BlackLove (yes,onewordsimplybecauseIamunabletoseparateonefromtheother)
is a force of nature that allows one to believe that:
moments do trump outcomes,
their dreams are their personal roadmaps to fulfillment,
desire, passion, perfection and the ability to worship
Creation through flesh is absolutely the purpose of good,
hot sex, and
Rainbows that span vanilla to onyx are indeed the
prettiest and most natural in the diaspora of
humanity.
This blog will chronicle my experiences, my heartaches, triumphs, trials, questions, passions and journey to find my own manifestion of BlackLove in reality. This blog is intended to be interactive so I am hoping that you will comment and share some of your own experiences. I am also testing a theory, Mary Shelley, author of Frankenstein, said, "Do not be afraid to share your hopes and fears with the world, because we all have the same hopes and fears." Personally, I am tired of hearing people, men in particular say to me, "Yeah, but Piph, you are not the average chick. You can't count yourself in that." I thoroughly disagree. I know waayy too many beautiful, black women who are lonely and spending incredible amounts of money for temporary situations or distractions to ease the fact that yes, they will be facing another night during which the other side of the bed will be empty.

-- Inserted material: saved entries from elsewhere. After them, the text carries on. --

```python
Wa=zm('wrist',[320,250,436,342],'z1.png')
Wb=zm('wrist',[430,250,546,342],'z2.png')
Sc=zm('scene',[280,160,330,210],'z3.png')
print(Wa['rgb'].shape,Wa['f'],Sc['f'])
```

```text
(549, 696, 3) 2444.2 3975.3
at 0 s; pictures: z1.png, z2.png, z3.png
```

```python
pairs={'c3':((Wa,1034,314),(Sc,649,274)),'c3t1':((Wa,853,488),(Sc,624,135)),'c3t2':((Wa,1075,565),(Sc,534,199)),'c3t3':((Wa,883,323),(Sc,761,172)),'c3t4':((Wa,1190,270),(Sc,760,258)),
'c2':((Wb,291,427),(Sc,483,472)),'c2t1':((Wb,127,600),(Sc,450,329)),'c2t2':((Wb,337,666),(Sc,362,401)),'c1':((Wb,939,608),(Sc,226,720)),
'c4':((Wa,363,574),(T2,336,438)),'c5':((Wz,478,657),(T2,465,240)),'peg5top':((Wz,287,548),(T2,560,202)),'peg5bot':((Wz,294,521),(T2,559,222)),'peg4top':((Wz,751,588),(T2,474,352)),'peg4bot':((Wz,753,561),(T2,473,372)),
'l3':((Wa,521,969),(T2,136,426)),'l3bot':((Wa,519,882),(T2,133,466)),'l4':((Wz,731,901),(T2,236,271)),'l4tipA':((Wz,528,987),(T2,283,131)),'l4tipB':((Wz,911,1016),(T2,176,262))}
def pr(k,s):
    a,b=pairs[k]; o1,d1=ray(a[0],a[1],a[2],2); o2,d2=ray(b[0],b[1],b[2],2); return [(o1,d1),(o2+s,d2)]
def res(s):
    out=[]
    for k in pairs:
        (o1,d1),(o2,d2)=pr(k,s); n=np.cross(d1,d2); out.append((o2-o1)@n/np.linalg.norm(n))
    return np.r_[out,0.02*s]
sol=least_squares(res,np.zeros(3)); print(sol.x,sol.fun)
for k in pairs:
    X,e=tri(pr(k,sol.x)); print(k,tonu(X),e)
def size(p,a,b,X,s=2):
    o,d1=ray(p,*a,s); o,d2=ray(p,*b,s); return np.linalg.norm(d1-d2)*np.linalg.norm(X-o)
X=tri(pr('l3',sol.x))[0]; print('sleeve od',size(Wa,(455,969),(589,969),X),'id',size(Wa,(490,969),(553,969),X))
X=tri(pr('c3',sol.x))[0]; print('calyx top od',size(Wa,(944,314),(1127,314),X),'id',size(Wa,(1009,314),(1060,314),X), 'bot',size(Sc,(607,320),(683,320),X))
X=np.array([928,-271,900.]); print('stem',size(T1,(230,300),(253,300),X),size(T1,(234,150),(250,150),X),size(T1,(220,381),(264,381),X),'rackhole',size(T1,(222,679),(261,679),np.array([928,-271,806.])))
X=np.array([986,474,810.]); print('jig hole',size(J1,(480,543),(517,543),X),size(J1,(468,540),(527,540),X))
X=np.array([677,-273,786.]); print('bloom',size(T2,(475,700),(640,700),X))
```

Marriage? Impossible for black women? Nope. I do think however, women have to change in order for men to change.

Polygymy/Polygyny? Whatever. I don't care if there are 7 available women to every 1 available man. I know what I'm not going for, I know what I don't want.

Good for the Gander, Good for the Goose? Maybe. Just as long as that is what the Goose really, really wants to do.

This is the place where we will explore those types of things, hopefully, extensively. Why? Because, all this good Brown Sugar is tooo dammnn good to waste and we all know, Sugar turns Black when you Burn it. WELCOME AND ENJOY!!!! (or maybe just rant....weep...lament...roll on the floor, pulling out your hair...whatever.)